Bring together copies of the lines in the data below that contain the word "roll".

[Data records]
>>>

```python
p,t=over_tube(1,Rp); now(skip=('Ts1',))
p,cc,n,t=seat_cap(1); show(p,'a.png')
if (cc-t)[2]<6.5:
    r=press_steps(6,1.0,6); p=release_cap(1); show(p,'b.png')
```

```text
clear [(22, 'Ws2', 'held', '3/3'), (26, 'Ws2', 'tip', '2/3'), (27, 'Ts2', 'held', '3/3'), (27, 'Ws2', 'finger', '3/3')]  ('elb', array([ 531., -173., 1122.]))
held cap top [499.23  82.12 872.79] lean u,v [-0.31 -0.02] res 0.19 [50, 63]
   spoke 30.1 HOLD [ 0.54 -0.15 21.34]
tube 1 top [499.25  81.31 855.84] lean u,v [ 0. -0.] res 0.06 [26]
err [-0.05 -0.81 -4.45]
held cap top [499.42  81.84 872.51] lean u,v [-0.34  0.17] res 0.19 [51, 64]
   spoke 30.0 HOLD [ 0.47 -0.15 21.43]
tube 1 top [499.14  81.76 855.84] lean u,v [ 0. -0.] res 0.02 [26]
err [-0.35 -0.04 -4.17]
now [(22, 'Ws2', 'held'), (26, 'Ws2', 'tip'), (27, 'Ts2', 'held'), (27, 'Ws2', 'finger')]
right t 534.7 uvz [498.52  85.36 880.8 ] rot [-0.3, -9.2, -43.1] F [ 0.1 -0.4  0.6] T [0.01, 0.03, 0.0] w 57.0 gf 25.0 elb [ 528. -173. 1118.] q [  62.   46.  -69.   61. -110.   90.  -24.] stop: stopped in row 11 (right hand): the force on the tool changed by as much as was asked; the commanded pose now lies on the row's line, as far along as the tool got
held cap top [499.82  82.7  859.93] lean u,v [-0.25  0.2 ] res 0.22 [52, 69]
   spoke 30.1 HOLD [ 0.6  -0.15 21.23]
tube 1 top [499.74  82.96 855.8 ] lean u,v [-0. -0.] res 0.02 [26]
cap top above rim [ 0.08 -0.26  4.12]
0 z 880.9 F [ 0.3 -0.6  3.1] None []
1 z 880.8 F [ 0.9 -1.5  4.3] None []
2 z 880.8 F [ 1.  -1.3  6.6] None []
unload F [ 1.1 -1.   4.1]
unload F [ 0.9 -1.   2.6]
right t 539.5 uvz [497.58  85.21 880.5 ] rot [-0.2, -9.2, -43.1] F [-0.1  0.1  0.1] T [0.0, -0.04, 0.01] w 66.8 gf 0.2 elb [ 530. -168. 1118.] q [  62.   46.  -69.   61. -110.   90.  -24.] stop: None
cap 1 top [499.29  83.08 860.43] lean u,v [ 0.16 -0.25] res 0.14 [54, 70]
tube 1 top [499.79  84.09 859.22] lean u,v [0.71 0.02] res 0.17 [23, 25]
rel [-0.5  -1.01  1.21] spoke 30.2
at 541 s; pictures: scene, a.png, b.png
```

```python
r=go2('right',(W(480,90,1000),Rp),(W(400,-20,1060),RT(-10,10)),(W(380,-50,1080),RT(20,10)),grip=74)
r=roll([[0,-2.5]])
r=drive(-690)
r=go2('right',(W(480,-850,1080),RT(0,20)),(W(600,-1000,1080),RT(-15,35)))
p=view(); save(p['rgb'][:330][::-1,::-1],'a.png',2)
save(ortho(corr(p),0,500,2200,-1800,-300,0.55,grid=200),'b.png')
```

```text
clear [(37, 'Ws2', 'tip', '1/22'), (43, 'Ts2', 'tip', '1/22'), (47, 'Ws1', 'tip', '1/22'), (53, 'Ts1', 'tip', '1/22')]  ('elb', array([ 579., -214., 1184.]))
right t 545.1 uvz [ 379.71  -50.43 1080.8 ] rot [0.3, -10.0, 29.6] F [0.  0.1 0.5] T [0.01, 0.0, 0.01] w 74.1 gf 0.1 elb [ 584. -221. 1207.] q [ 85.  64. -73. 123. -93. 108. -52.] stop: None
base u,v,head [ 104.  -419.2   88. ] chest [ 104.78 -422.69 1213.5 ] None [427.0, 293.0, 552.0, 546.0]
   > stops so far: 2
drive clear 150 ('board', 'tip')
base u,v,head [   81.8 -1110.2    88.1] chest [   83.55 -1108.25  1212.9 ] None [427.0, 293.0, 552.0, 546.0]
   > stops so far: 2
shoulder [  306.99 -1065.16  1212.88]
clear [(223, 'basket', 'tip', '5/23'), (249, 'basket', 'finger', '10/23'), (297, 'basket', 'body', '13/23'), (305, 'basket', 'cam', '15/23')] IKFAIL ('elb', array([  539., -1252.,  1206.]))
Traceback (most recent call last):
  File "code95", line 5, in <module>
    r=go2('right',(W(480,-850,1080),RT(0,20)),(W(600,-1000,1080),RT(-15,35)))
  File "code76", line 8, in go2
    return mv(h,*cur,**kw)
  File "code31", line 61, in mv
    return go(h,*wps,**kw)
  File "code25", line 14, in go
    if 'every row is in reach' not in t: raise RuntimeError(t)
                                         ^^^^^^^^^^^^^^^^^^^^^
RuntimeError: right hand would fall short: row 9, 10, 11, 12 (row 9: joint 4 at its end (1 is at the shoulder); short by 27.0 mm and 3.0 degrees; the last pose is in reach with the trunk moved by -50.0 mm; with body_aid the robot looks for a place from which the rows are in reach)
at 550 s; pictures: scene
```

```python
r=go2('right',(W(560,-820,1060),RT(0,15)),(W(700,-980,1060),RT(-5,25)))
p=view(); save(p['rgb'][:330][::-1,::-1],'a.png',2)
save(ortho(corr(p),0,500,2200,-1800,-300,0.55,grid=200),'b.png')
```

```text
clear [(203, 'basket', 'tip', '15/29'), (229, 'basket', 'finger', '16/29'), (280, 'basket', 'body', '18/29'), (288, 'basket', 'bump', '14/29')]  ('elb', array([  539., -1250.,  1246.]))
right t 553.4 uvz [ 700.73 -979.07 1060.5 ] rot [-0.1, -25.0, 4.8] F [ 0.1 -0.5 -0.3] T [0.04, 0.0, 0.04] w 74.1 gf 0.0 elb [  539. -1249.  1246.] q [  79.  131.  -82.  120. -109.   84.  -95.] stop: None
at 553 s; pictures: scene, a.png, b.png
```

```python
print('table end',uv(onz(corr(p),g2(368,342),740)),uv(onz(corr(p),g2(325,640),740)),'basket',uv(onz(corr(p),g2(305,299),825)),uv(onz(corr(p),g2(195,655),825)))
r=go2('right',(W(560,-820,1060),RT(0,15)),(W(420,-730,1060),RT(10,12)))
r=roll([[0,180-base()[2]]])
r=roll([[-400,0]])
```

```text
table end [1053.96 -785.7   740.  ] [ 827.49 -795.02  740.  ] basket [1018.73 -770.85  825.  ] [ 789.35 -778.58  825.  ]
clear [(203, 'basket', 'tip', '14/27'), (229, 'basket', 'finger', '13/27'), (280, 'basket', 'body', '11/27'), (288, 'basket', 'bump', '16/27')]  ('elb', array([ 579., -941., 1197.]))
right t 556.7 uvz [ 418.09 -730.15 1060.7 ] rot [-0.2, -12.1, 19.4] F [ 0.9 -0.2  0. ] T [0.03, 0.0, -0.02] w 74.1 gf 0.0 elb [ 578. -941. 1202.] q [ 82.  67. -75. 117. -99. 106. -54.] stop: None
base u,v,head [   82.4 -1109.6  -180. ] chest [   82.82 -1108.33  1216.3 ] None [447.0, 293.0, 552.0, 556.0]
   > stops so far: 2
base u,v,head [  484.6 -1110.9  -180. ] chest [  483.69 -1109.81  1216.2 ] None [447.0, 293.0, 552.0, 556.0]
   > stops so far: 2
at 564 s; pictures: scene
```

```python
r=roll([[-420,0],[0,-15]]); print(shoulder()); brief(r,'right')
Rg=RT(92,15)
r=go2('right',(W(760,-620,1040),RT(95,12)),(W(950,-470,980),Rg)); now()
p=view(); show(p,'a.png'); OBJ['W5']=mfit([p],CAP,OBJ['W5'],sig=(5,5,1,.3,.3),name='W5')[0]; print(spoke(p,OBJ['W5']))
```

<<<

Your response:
r=roll([[0,-2.5]])
r=roll([[0,180-base()[2]]])
r=roll([[-400,0]])
r=roll([[-420,0],[0,-15]]); print(shoulder()); brief(r,'right')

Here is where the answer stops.